La grande “fuga dei cervelli”

La Fondazione Nord Est analizza le cause di un fenomeno ormai annoso nel nostro Paese. 

Non è facile quantificare di preciso l’entità della cosiddetta “fuga di cervelli” dall’Italia all’estero, cioè quanti siano quei giovani fino ai 34 anni che fanno le valigie e se ne vanno all’estero a cercare miglior fortuna. Comunque, secondo uno studio presentato al Cnel dalla Fondazione Nord Est, in tredici anni, dal 2011 al 2023, circa 550mila giovani italiani tra i 18 e 34 anni sono emigrati. Il problema vero è che una fetta consistente di questa gioventù era assai ben formata: laureati di qualità (medici, ingegneri…) su cui il Paese aveva fatto un bell’investimento, ma i cui frutti saranno goduti da Gran Bretagna, Stati Uniti, Germania, Francia. Queste le mete più gettonate.

Altro problema: questa diaspora non è compensata da altrettanti arrivi dall’estero. Sempre quel rapporto segnala che arriva un giovane straniero con ottima formazione ogni 8 italiani espatriati. La ragione è chiarissima: non ci sono in Italia le condizioni migliori per sviluppare una carriera lavorativa. Né per gli italiani, né per gli stranieri. Retribuzioni iniziali quasi offensive, zero spazio ai più giovani in azienda, carriere lentissime, tassazione asfissiante.

Giusto quindi cercare fortuna laddove si sa valorizzare sia la competenza che la freschezza.
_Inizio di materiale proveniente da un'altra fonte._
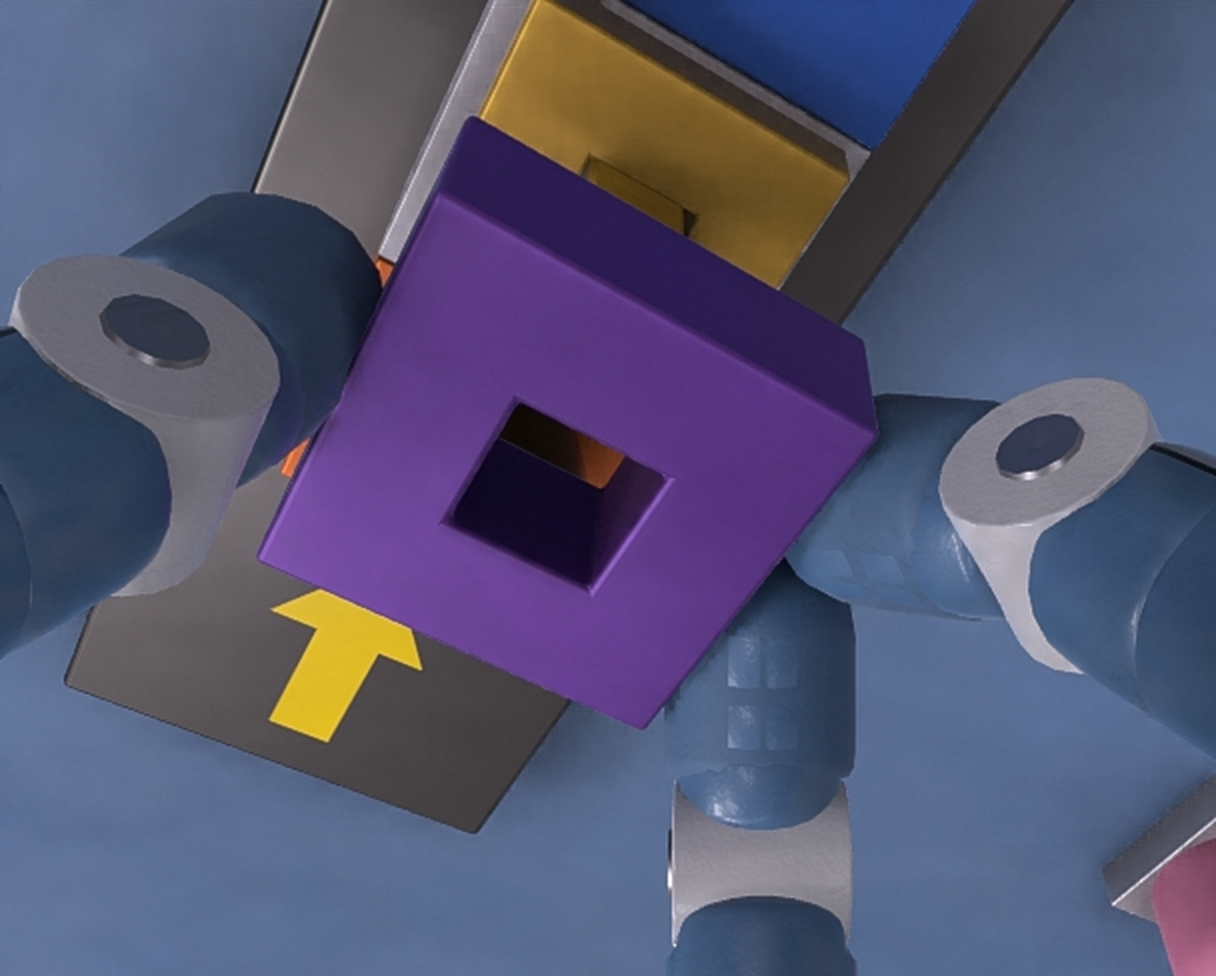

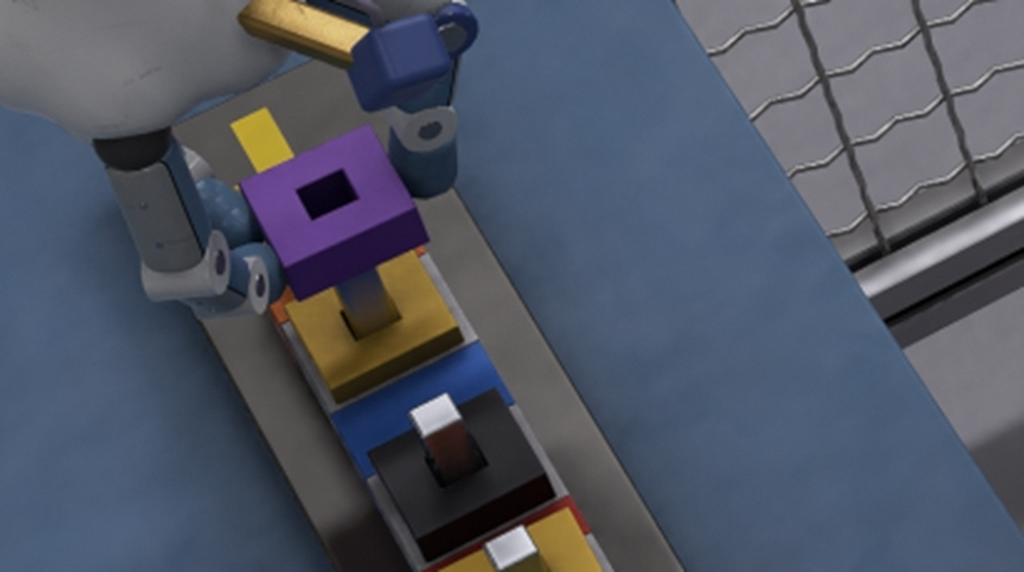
E chiaramente ha poco senso per un neo-medico tedesco venire a lavorare qui in Italia – a Bolzano ad esempio – laddove guadagnerà la metà che a casa propria.

Il tutto s’inserisce in una situazione che si sta facendo sempre più drammatica di semestre in semestre: mancano lavoratori nel Belpaese solitamente afflitto da disoccupazione cronica. Anche stimolando una maggiore partecipazione femminile al lavoro (già, ma con quali qualifiche?) o trascinando i celebri Neet (quelli che per varie ragioni non stanno facendo nulla) in fabbrica o negli uffici, il rapporto segnala un buco di 120mila lavoratori ogni anno. E da qui al 2028 – dopodomani – la voragine sarà complessivamente pari a un milione 300mila addetti. Un’immensità.

Il recente Decreto flussi ha aperto le porte a quasi mezzo milione di lavoratori stranieri in tre anni: il via libera più imponente da decenni, ma già valutato da subito come insufficiente. Ma qui stiamo facendo discorsi con lo spannometro: che tipo di lavoratori stranieri serviranno all’Italia del futuro?

Di tutti i tipi: solo che badanti e autisti in qualche modo si possono trovare o inventare. Infermieri e ingegneri no. E senza infermieri ad esempio non funzionano le case di riposo o l’assistenza domiciliare.

In una recente selezione ai corsi universitari per infermieri in una città del Nord, su 98 posti disponibili si sono presentati 80 candidati: la selezione quindi è stata totalmente inutile, è passato anche chi aveva preso un punto su 100 alla prova d’esame. E poi non tutti gli 80 arriveranno alla meta. Speriamo quindi nella rapida invenzione di robot che sappiano fare iniezioni e medicazioni.